La vraie portée de l’arrêt de la Cour constitutionnelle sur les droits d’auteur en matière fiscale

La Cour constitutionnelle a rendu un arrêt du 16 mai 2024, qui rejette deux recours en annulation introduits par des contribuables contre les dispositions de la loi du 26 décembre 2022 par lesquelles le législateur a limité le champ d’application du régime fiscal des droits d’auteur.

Le motif de ce rejet est que la Cour considère que le législateur pouvait, sans enfreindre la Constitution, décider que les titulaires de droits intellectuels sur des programmes informatiques ne pourraient plus bénéficier du régime fiscal plus avantageux réservé aux bénéficiaires de droits d’auteur.

Elle en déduit dès lors qu’il n’y a pas eu de discrimination à leur égard.

Dans la mesure où la Cour constitutionnelle a décidé que, s’il faut interpréter la loi comme excluant les bénéficiaires de programmes informatiques du régime des droits d’auteur, il n’y a pas de violation de la Constitution, il s’agit d’une décision qui s’impose à tous.

Le rôle de la Cour constitutionnelle est en effet de vérifier la conformité des normes à la Constitution, et rien d’autre.

Le pouvoir de la Cour constitutionnelle s’arrête toutefois là.
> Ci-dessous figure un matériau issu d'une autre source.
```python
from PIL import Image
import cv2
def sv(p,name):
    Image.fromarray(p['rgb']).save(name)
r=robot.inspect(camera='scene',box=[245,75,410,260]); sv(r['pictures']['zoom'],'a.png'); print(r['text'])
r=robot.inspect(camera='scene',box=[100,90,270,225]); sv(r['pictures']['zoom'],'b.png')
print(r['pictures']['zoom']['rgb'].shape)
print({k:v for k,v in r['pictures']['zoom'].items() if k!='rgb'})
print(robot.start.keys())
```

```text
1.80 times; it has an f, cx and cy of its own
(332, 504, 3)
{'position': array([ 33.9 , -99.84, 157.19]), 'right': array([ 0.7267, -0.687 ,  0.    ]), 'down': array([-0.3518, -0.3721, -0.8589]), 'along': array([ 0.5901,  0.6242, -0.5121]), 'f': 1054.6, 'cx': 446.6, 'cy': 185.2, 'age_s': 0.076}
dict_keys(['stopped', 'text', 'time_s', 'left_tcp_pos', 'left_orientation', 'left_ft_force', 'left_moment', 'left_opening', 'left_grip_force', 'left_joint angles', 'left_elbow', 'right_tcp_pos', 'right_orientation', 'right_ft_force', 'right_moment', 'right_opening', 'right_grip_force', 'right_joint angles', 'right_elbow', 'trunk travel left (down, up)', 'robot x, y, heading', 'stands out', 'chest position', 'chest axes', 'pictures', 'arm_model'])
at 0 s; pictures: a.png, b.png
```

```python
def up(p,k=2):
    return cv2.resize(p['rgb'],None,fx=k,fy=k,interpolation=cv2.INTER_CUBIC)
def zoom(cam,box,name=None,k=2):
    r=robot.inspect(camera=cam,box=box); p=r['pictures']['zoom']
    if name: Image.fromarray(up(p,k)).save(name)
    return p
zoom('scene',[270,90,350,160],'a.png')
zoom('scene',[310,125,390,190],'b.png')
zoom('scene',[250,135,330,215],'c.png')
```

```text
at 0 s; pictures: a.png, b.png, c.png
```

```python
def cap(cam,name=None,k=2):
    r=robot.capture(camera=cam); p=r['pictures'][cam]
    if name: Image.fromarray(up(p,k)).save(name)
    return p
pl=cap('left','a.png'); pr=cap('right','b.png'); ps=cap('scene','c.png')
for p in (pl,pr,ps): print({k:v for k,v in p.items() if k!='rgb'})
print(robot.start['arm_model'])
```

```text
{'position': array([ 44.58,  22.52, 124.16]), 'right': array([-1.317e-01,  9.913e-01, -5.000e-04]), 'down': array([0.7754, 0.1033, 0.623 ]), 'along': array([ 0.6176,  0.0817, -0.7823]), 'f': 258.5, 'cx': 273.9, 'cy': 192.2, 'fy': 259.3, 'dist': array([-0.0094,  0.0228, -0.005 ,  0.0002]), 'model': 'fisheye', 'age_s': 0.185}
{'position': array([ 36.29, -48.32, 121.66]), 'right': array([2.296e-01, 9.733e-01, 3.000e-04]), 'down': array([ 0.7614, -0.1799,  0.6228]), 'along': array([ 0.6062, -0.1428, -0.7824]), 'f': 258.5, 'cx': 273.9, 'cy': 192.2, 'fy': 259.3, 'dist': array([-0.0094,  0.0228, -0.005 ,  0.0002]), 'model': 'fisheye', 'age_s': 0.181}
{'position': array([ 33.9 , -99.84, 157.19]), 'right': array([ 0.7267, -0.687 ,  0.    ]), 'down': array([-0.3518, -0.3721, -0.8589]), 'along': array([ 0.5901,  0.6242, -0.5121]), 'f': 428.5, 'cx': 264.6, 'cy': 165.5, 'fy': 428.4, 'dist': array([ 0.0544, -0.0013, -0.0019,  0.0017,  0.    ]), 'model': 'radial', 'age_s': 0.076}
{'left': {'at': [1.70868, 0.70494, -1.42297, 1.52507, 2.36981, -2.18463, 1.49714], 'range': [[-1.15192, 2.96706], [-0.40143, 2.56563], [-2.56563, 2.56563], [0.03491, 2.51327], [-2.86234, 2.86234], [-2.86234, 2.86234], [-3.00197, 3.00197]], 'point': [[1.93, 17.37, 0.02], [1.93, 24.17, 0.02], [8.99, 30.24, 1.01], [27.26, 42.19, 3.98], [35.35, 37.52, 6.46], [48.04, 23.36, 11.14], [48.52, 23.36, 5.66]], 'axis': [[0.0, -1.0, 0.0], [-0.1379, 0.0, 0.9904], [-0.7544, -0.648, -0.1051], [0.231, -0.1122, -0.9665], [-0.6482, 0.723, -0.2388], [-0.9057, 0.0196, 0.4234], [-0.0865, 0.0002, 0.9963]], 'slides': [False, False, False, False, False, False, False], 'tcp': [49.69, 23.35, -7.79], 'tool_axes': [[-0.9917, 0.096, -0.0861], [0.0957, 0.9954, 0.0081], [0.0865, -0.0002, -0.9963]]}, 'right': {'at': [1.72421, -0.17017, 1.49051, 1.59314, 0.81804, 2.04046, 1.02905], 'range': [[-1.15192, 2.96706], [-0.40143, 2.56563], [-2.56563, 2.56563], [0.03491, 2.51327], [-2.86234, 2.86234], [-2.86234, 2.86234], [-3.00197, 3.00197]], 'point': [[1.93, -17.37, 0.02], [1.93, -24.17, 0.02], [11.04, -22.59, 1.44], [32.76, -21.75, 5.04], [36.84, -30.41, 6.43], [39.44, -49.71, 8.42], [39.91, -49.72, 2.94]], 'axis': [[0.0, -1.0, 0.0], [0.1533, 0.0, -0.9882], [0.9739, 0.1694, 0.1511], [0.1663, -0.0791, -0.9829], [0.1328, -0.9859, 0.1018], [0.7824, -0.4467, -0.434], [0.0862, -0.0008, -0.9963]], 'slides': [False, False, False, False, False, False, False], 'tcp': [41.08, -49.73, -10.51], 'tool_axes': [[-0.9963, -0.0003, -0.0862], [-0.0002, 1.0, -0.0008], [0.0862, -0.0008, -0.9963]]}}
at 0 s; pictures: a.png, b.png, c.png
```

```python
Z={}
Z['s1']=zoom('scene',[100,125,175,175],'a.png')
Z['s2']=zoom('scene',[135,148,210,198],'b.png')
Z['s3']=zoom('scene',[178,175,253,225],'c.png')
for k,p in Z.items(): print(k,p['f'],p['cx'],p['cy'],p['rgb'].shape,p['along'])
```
Lorsque la Cour fait une interprétation d’une disposition légale, elle peut donc décider que, dans cette interprétation, un texte légal viole ou ne viole pas la Constitution.

En revanche, l’interprétation que fait la Cour constitutionnelle d’une disposition légale ne s’impose pas aux Cours et tribunaux de l’ordre judiciaire. Ceux-ci ne doivent respecter le point de vue de la Cour constitutionnelle que dans le cadre du pouvoir exclusif de celle-ci, qui est le contrôle de la constitutionnalité des lois.

Typhanie Afschrift

Avocate fiscaliste, professeure ordinaire à l’ULB

En d’autres termes, les Cours et tribunaux, depuis les Chambres fiscales des tribunaux de première instance jusqu’à la Cour de cassation ont parfaitement le droit d’interpréter les dispositions de la loi du 26 décembre 2022 d’une autre manière que l’a fait la Cour constitutionnelle.

Ces tribunaux restent libres de considérer que, même sous l’empire de la nouvelle loi, les bénéficiaires de droits sur des programmes informatiques peuvent encore bénéficier du régime plus avantageux des droits d’auteur.

Une telle interprétation, donc différente de celle de la Cour constitutionnelle est d’autant plus vraisemblable que les arguments retenus par la Cour constitutionnelle dans l’interprétation qu’elle a choisie sont loin d’être décisifs : ils se limitent à l’analyse des travaux parlementaires, c’est-à-dire essentiellement de l’exposé des motifs contenant le point de vue du ministre, et ce sans tenir compte de la règle fondamentale suivant laquelle on ne peut recourir aux travaux préparatoires que dans l’obscurité de la loi.

Contrairement à ce qui semble avoir été dit dans les premières réactions à cet arrêt, la controverse sur l’applicabilité du régime des droits d’auteur en matière de programmes informatiques est donc loin d’être résolue.